Историю похищения наркома Зубр любил рассказывать, но выглядела она у него как очередное озорство, ничем серьезным, никакими оправданиями он не нагружал ее. Это потом Н. Н. Воронцов докопался до причин. В похищении было нечто от предков. В крови у Зубра играло что-то разбойное, натура была сильнее ученых пристрастий, натура то и дело опрокидывала его планы. Ни с того ни с сего он отмачивал какой-то очередной номер. Он, например, уговорил товарищей похищать девиц аниковских. Умыкать к себе на биостанцию для ухаживания за ними, танцев и игр, поскольку своих барышень не хватало. Кончилось это плохо. Похитили одну девицу, сунули ее в мешок. Лежит она себе тихонько, удобно тащить – толстая, мягкая. Принесли, вытряхнули, а она не дышит! Оказывается, она в этом мешке в обморок скатилась. Лежит белая, глаза закрыты. Колюша с Астауровым перепугались. Хорошо, что их сотрудница Минна Савич не растерялась, привела ее в чувство, водой опрыскала, успокоила. После этого похищение дев прекратилось. Оля Чернова была тогда самой молоденькой сотрудницей на станции, но спустя шестьдесят лет она помнит все подробности той летней их жизни и слово в слово повторяет рассказы Зубра. Прирожденный верховод, он верховодство свое закрепил игрой, которую ввел в моду в университете. Волейбола тогда не было, в футбол он уже отгонял в гимназии, остались городки. С его азартом вскоре он стал чемпионом. Впрочем, он не мог быть просто игроком. Он должен был стать чемпионом. В любом деле он добирался до вершины, иначе не стоило браться. В университетском дворе он устраивал сражения зоологов с химиками. У химиков главным городошником был Несмеянов, у зоологов – Колюша. На станции играли дотемна. Клали белые бумажки к рюхам.
Он вспоминает, как на звенигородскую станцию к ним Кольцов привез Германа Мёллера, знаменитого американского генетика. А Мёллер привез им мушек дрозофил. После него у Четверикова появились пробирки с агаром, мушки, всякие красноглазые мутации, кроссинговеры, и наконец образовался Дрозсоор.

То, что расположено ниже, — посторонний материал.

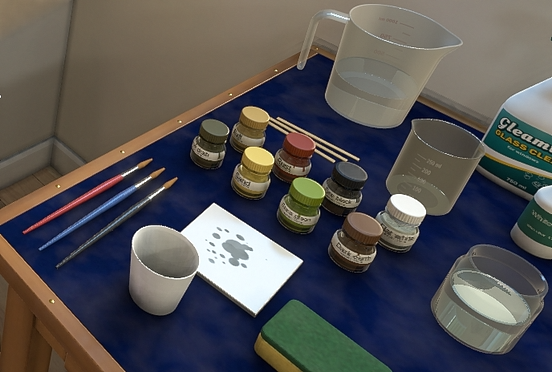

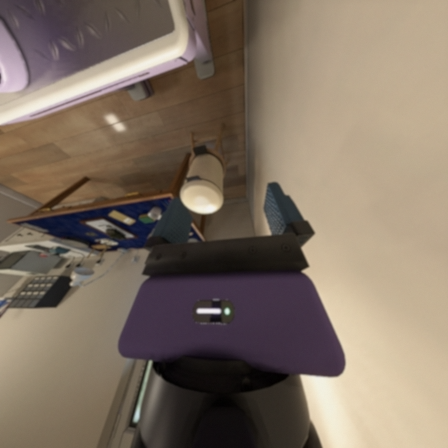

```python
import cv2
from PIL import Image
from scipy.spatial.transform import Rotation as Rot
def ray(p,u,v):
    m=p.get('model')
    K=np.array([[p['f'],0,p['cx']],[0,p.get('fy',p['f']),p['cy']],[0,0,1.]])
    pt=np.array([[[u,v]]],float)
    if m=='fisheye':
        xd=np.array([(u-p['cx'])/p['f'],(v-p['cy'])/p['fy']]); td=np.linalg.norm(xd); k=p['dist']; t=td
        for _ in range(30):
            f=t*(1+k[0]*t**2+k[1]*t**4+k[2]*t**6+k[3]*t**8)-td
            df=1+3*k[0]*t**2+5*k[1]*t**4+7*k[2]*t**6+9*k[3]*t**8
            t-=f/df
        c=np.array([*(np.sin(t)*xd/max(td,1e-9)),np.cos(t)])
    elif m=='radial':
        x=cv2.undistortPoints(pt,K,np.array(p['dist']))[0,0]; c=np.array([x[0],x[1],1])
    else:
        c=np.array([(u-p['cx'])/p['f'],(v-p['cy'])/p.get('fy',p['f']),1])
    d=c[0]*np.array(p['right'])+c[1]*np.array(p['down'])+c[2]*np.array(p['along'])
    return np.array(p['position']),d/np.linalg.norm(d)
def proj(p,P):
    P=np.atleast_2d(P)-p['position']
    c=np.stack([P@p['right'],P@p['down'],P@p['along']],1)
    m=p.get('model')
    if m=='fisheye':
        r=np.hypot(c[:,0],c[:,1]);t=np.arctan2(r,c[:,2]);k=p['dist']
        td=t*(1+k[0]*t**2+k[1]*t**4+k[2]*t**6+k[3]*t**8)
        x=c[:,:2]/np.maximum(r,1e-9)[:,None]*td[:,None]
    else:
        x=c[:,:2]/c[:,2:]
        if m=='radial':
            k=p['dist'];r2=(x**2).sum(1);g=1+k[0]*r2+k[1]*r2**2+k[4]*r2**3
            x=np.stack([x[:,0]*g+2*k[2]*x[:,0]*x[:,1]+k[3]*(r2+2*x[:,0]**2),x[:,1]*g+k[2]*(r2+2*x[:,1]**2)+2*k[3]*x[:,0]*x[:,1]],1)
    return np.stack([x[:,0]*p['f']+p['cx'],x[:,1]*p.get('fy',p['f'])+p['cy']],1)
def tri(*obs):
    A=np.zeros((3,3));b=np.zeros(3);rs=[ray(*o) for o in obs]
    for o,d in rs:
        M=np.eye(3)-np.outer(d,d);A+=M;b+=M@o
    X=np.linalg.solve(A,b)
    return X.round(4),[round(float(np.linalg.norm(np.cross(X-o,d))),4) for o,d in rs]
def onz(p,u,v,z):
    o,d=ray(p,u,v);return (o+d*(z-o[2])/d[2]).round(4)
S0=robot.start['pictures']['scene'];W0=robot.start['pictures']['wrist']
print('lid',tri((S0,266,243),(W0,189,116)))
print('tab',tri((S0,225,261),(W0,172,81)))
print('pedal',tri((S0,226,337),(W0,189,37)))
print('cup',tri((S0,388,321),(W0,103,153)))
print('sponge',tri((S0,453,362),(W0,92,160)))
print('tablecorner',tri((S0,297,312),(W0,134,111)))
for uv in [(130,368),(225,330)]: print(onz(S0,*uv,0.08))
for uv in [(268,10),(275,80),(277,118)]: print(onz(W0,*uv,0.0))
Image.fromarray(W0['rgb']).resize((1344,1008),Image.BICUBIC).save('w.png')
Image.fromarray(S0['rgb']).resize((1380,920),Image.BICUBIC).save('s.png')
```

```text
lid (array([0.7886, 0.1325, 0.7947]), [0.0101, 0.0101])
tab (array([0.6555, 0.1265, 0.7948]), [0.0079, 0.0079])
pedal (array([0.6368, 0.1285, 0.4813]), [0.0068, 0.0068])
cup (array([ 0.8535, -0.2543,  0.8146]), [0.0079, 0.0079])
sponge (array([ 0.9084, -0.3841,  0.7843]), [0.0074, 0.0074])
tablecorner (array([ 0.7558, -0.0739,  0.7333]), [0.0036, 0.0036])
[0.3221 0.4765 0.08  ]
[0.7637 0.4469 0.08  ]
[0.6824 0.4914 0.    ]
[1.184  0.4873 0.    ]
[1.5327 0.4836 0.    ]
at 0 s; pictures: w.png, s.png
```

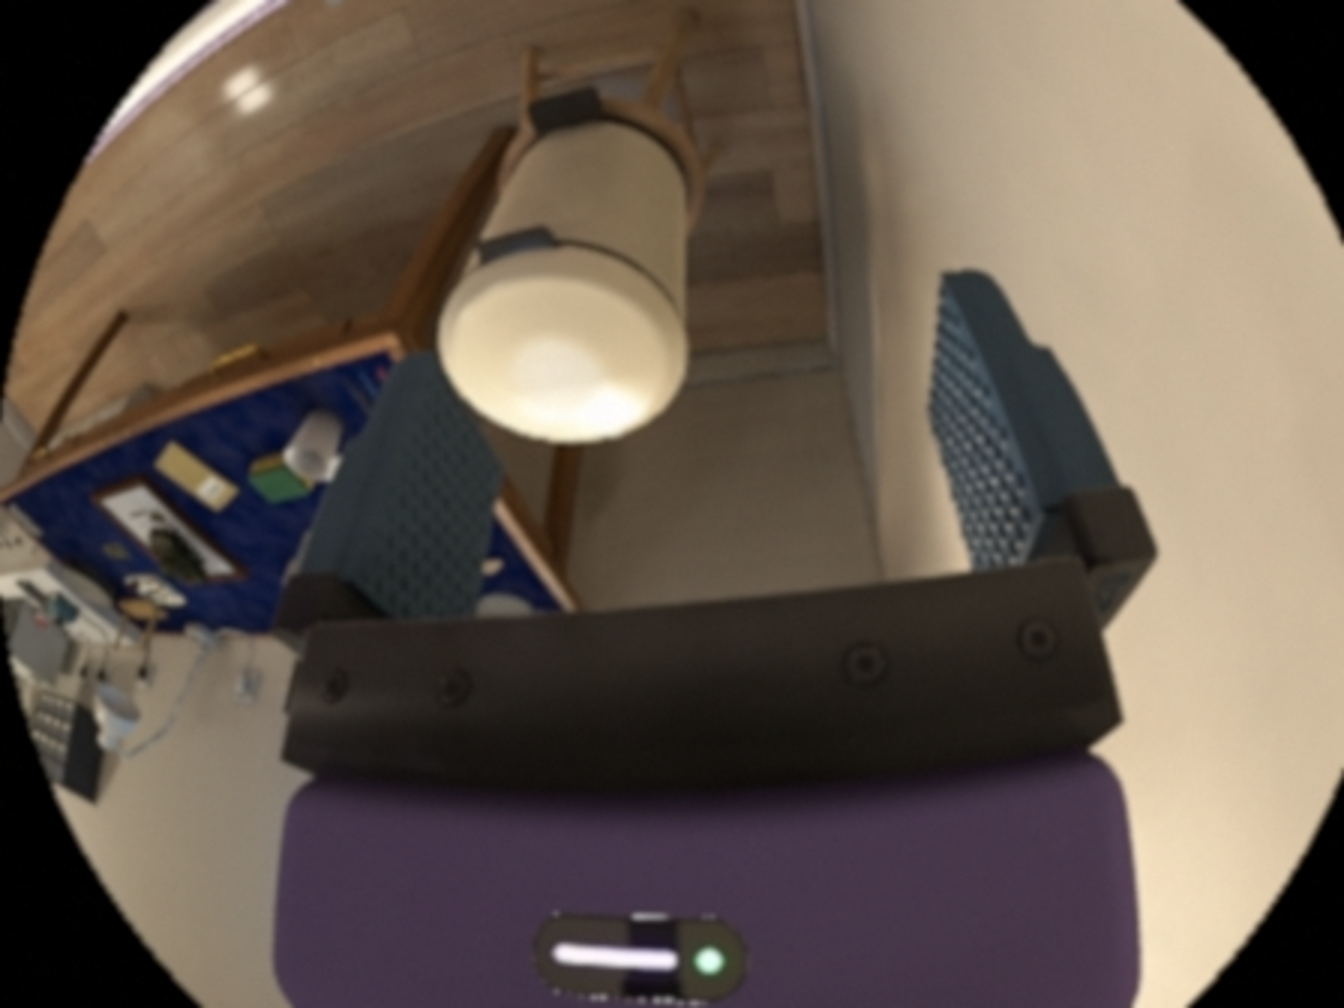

Что такое Дрозсоор, никто из непосвященных долго не мог мне расшифровать. Нечто вроде семинара или кружка, где обсуждали работы с этой мушкой.

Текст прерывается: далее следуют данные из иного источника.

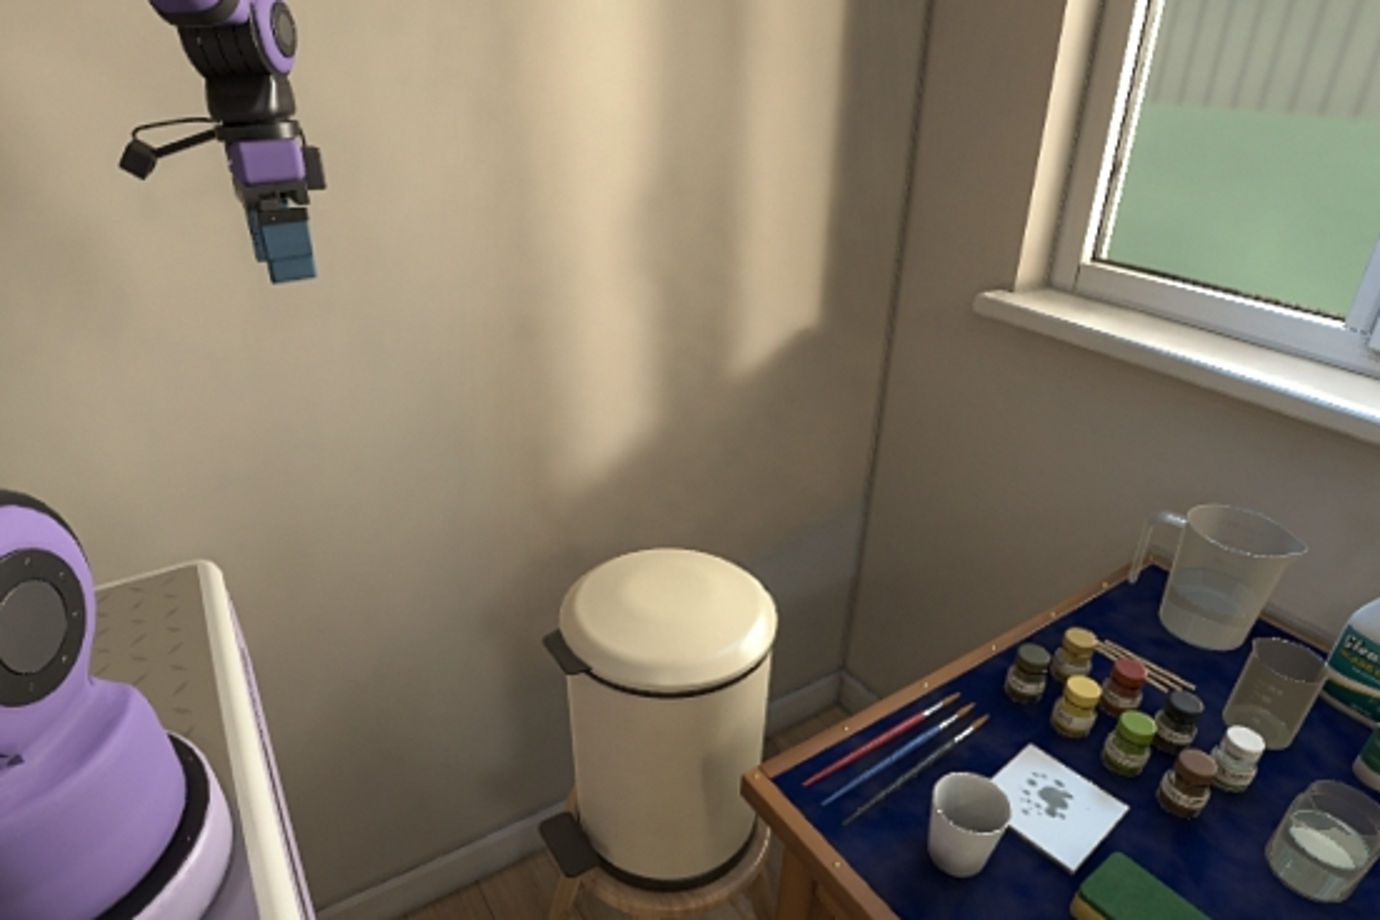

Вначале было слово или вначале было дело? Вот перед чем всегда встаешь в тупик. Вот о чем спорили философы. И будут спорить и дальше. Потому что даже в том, что происходит на наших глазах, мы не всегда улавливаем, что же было вначале – слово или дело.
С чего начался Дрозсоор, творение Четверикова, столь любезное его сердцу, этот вопящий, кипящий ералаш, из которого один за другим выходили, как тридцать три богатыря, зачинатели оригинальных направлений в генетике?
А начался он, судя по всему, из жажды общения. Но так, чтобы общаться, не стесняясь никакими принятыми формами заседаний. Предлагать, обсуждать без оглядки на мыслимое и немыслимое…
Все же что-то этому предшествовало.
После окончания университета полагалось заниматься наукой. Но университета, как известно, Зубр не кончал и госэкзаменов не сдавал. Не кончив учебы, он взялся за науку. Все это знали, и в университете знали, и этого было достаточно. Тогда, в первой половине двадцатых годов, писчебумажная жизнь в науку еще не проникла. Человек расценивался по делам, ученый – по работам, студент – по тому, как он понимает и на что способен. Райское время, когда все ходили нагишом, не прикрываясь дипломами и званиями. Когда Колюша уезжал за границу работать, его учитель Н. К. Кольцов дал ему письмо, в котором удостоверял, кто он такой. Это заменяло все справки и мандаты. Главное, что он его ученик и обучен.
И когда он, Колюша, организовал в Москве Практический институт, у него тоже на это не было никаких особых бумаг, было желание на основе биологии создать нечто необходимое, практическое.